As Mabel dutifully began to close up the plastic houses and shops, Gigi reappeared at the top of the stairs.

“We saved Polly,” Hailey told her, “in case you’re wondering.” But Gigi was engrossed in a tablet.

Hailey had had just about enough three-year-old for one day. “Where did you get that? You know you have to ask for screen time.”

Gigi ignored her.

“Gigi!”

Mack moved to take the tablet from her, but Gigi turned her back to him, still gorging on the screen.

“Genevieve Pamela Evans, now!”

“Something’s wrong with it, Mommy. Mabel changed it. Everything’s different. Everything’s wrong!”

Mack wrenched the tablet from her hands.

“Enough!” His tone snapped Gigi out of her stupor, but now Mabel too had grown concerned about their most prized (and fought over) possession.

She took the tablet from Mack, and they watched her tear-stained face twist into a scowl.

“What is this? What did you do, Gigi? Why is the picture—all the pictureses are different! You changed the games!”

Mack took the tablet back. “Enough of this! Please, girls. The tablet is fine—”

He glanced at it as he spoke, and then he frowned. Then he started scrolling.
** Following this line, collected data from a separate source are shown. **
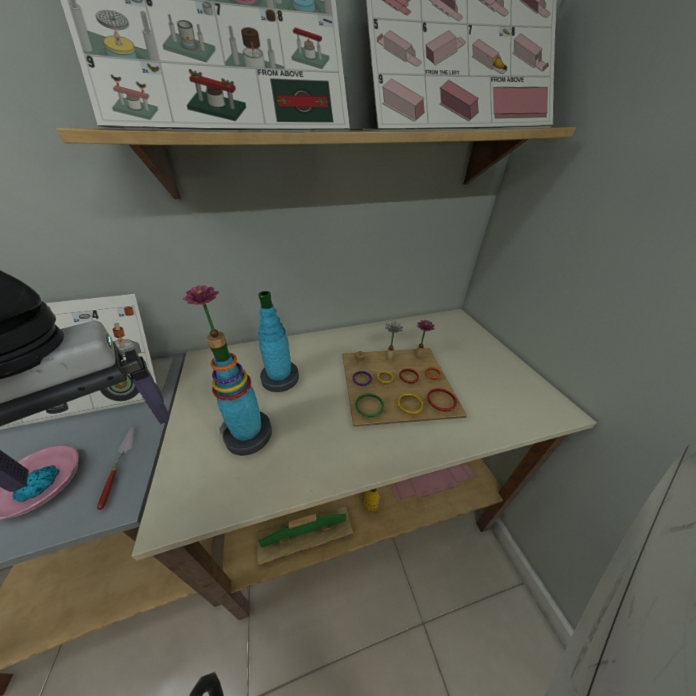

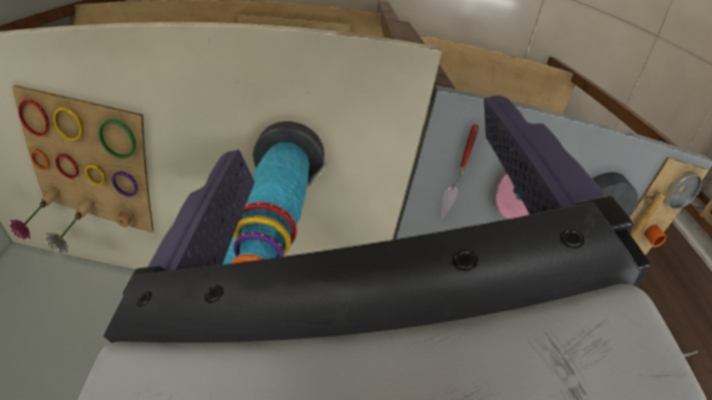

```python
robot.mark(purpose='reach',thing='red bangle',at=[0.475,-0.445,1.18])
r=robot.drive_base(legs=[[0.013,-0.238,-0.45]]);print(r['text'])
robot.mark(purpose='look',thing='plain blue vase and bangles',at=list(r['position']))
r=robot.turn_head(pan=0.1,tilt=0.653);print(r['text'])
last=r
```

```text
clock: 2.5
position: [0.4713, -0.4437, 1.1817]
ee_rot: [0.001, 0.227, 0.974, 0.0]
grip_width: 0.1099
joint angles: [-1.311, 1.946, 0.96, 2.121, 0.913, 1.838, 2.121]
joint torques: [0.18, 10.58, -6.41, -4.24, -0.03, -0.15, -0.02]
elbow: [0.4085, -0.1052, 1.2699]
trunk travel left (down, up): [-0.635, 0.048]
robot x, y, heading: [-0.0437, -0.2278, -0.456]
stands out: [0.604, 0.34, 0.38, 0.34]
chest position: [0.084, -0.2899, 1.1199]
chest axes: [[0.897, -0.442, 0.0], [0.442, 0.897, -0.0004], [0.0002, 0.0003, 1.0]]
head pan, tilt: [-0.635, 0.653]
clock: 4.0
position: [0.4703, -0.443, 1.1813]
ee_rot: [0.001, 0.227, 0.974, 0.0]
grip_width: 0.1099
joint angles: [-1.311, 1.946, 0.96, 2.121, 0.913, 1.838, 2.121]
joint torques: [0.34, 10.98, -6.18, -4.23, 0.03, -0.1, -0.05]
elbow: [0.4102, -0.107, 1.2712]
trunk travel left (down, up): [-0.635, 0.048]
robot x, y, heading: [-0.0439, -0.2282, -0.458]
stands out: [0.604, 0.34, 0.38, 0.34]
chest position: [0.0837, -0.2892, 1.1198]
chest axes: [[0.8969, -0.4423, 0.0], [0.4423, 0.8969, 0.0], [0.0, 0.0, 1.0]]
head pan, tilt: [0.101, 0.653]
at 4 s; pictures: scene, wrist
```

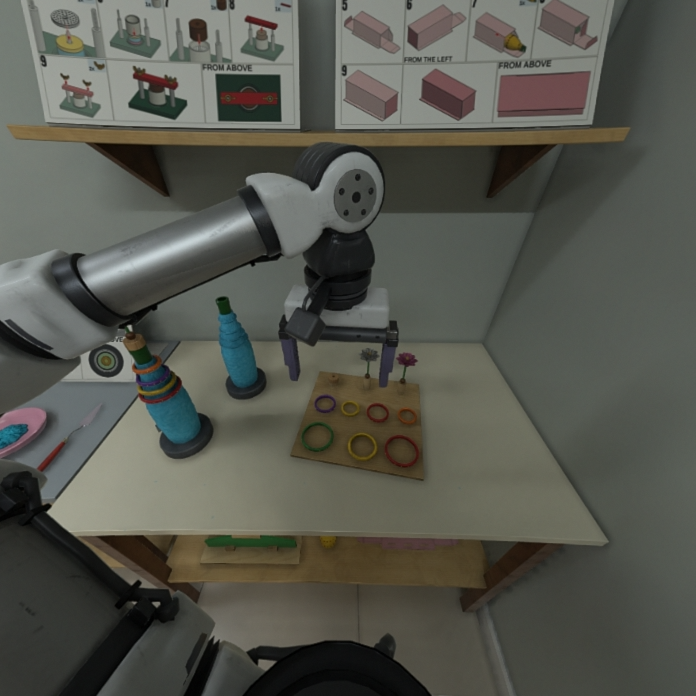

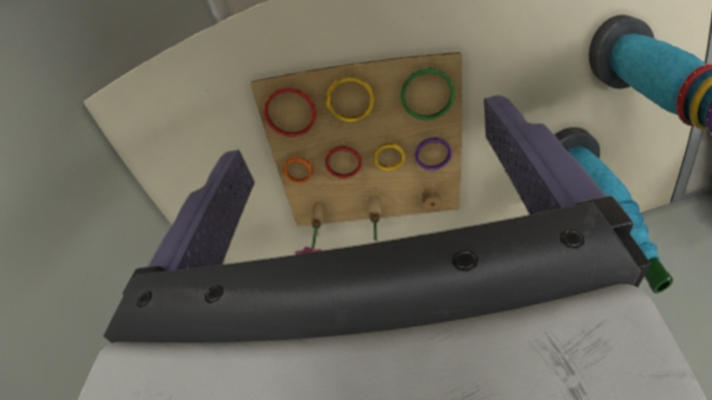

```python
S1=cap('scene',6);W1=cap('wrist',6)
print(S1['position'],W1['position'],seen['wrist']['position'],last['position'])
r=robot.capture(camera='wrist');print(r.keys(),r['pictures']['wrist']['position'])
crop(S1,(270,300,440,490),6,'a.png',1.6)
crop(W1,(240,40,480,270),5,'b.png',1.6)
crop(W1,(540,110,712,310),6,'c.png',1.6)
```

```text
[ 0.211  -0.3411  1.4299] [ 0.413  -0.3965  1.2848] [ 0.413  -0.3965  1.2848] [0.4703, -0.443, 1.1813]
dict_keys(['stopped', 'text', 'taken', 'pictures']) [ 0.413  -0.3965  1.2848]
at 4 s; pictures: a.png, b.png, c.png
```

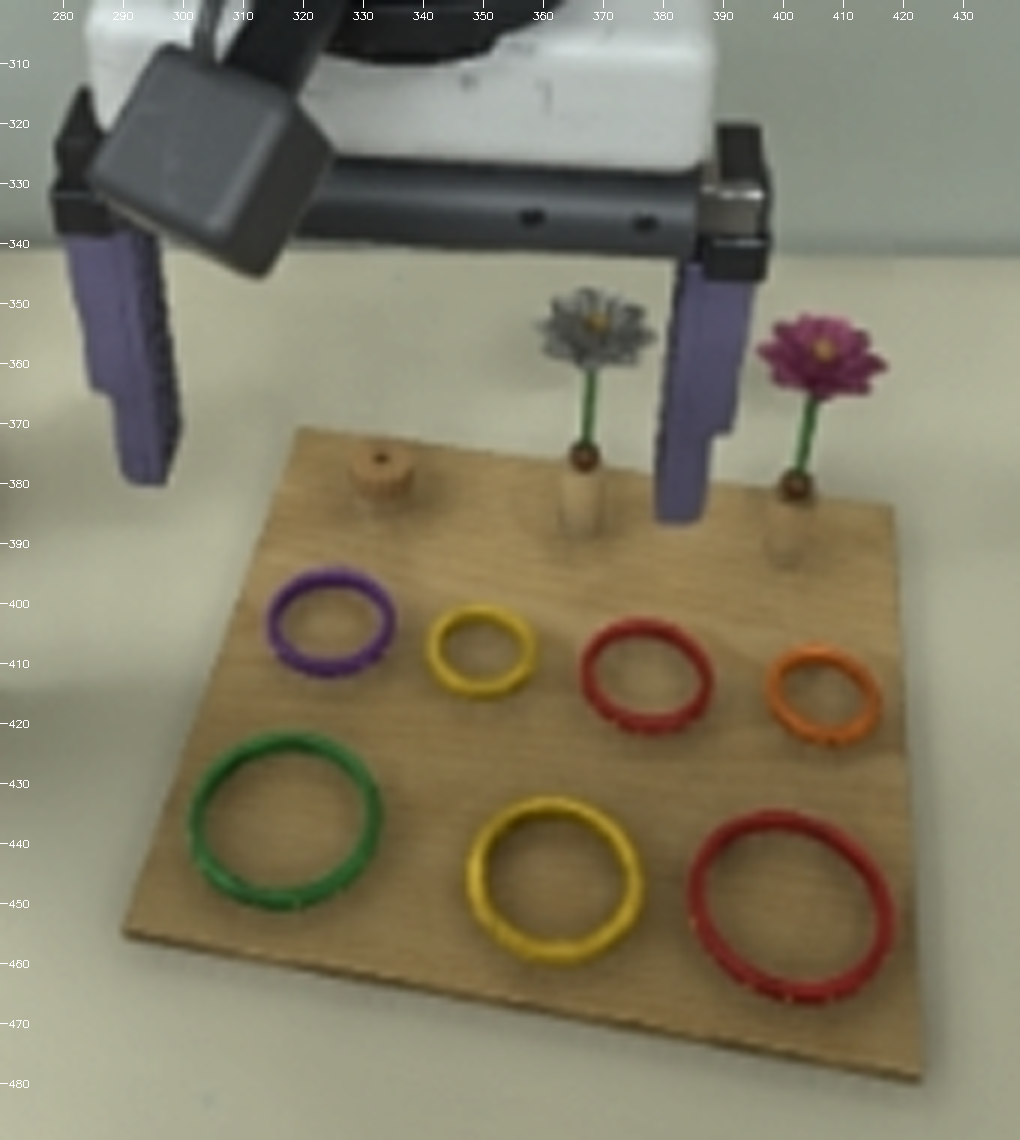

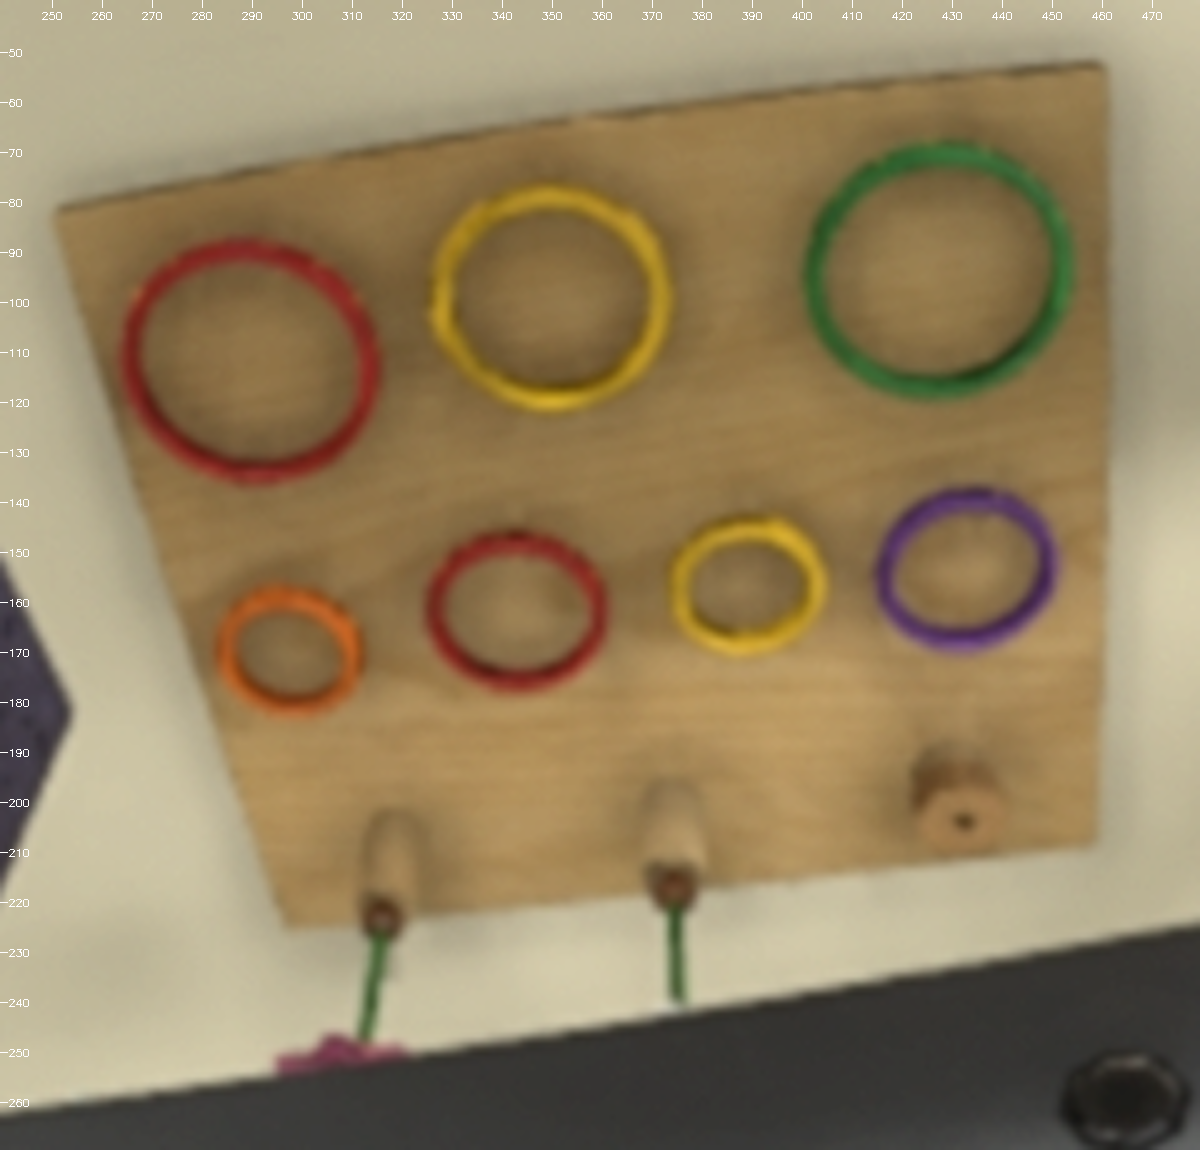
“What’s wrong, Daddy?” Mabel tried to take the tablet back from him, but he held it above her reach, still scrolling.

“When did you have this last?” he said to her through clenched teeth. “Tell me right now!”

Mabel looked to Hailey for help. “Yesterday?”

Mack still did not look up. “Did you take it out somewhere? Out of the house?” He turned to Hailey. “Did we?” His voice got louder, and Gulliver came bounding down the steps and began to bark at Mack’s feet, but Mack kept scrolling, his face expressionless and terrifying.

“What’s wrong with Daddy?” Mabel asked Hailey, as if Mack wasn’t right there in front of them. Mack just wandered toward the stairs.

“Leave the Pollys, girls. Watch some TV for a minute. Daddy and I will be right back.”

Hailey turned on Peppa Pig, and then she went after Mack. He had stopped by the busted side door, his face still inches from the screen.

“What is the matter with you?” Hailey snatched the thing from his hands.

“You’re scaring the girls to death.” Right away she saw that the iPad’s home screen, which had previously been a close-up of Mabel’s and Gigi’s smiling faces, had somehow been changed.

Now it was a photograph of sunlight shining through a cloudy sky, and it only took another glance at Mack’s horrified face for the significance of the image to register.

Dotted over the top of this hellish skyscape were the icons for new apps, apps that there was no way Mabel or Gigi could have somehow installed.

“Did you—”

“No.” Mack read her mind. “I haven’t touched this thing in weeks.”